Loading... please wait

Abstract Details

Assessment of Cardiovascular Adrenergic Function Using the Valsalva Maneuver - Reproducibility and Validity of Indices
Autonomic Disorders
P03 - (-)
020
BACKGROUND: The VM has a long tradition as integral component of standardized autonomic function testing. While heart rate responses to the VM provide information about cardiovagal integrity, blood pressure (BP) responses provide valuable information about cardiovascular adrenergic function. Various adrenergic indices derived from the VM have been described, but a comparative assessment is lacking.
DESIGN/METHODS: Using our autonomic research database, we randomly selected three age-matched groups of 30 subjects each: group one with severe adrenergic impairment, group two with mild to moderate adrenergic impairment, and group three comprising healthy control subjects. Adrenergic indices were derived for each subject from two technically adequate VMs as follows: BP drop and pulse pressure compression during early phase II, BP recovery during late phase II, BP overshoot during phase IV, BP recovery time (PRT), 50% PRT, and baroreflex sensitivity index calculated from PRT. Reproducibility and validity of each parameter were assessed using intra-class correlation analysis and nonparametric between group comparisons.
RESULTS: Highly significant within parameter correlations were seen for all indices, but the most reproducible parameters were BP recovery during late phase II, PRT, and BP drop during early phase II (ICC 0.95-0.98). Highly significant group differences were also seen for all parameters, with the best separation of groups achieved by BP recovery during late phase II as well as PRT. BP drop and pulse pressure compression during early phase II and parameters related to phase IV overshoot showed the most overlap between groups.
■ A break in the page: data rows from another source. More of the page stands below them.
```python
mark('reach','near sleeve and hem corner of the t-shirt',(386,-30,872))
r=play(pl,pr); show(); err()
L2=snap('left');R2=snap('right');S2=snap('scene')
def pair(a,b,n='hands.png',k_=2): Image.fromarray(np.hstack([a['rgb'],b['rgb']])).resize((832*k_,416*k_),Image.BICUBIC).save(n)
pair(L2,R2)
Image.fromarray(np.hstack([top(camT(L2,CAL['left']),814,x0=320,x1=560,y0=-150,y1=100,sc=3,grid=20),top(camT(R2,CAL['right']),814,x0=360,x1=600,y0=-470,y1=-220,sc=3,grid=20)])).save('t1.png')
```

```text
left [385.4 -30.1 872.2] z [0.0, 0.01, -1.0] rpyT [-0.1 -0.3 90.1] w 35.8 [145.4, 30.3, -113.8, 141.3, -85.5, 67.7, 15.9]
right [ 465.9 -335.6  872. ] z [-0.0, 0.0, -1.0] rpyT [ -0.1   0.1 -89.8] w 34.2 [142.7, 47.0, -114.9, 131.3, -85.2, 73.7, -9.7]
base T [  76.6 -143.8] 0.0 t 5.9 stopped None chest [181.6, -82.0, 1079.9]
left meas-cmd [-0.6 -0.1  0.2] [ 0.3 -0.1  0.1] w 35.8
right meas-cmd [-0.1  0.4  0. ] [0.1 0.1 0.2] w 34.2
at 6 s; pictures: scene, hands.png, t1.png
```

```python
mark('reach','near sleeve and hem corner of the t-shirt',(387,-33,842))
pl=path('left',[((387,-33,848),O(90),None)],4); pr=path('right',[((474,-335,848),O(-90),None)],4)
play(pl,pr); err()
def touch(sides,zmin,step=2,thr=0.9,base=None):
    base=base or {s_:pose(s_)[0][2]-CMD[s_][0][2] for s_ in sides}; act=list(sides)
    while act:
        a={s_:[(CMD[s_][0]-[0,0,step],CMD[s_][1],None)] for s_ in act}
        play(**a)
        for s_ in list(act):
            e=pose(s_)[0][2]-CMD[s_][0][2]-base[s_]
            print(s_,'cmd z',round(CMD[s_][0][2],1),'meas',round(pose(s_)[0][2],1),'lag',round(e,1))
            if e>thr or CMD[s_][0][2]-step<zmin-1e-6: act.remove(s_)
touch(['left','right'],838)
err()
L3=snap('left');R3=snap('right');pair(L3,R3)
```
CONCLUSIONS: Parameters used to assess adrenergic function derived from the VM show generally good reproducibility and validity, but notable differences among parameters exist. Superior parameters appear to be those assessing late phase II BP recovery and PRT.
Authors/Disclosures
Tonette Gehrking
PRESENTER
Tonette Gehrking has nothing to disclose.
Jade Gehrking (Mayo Clinic, Neurology Dept) Jade Gehrking has nothing to disclose.
Jayawant N. Mandrekar, PhD Dr. Mandrekar has nothing to disclose.
Mitchell S. Elkind, MD, MS, FAAN Dr. Elkind has received personal compensation for serving as an employee of American Heart Association. Dr. Elkind has received personal compensation in the range of $10,000-$49,999 for serving as a Consultant for Atria Academy.
Phillip A. Low, MD, FAAN (Mayo Clinic) Dr. Low has nothing to disclose.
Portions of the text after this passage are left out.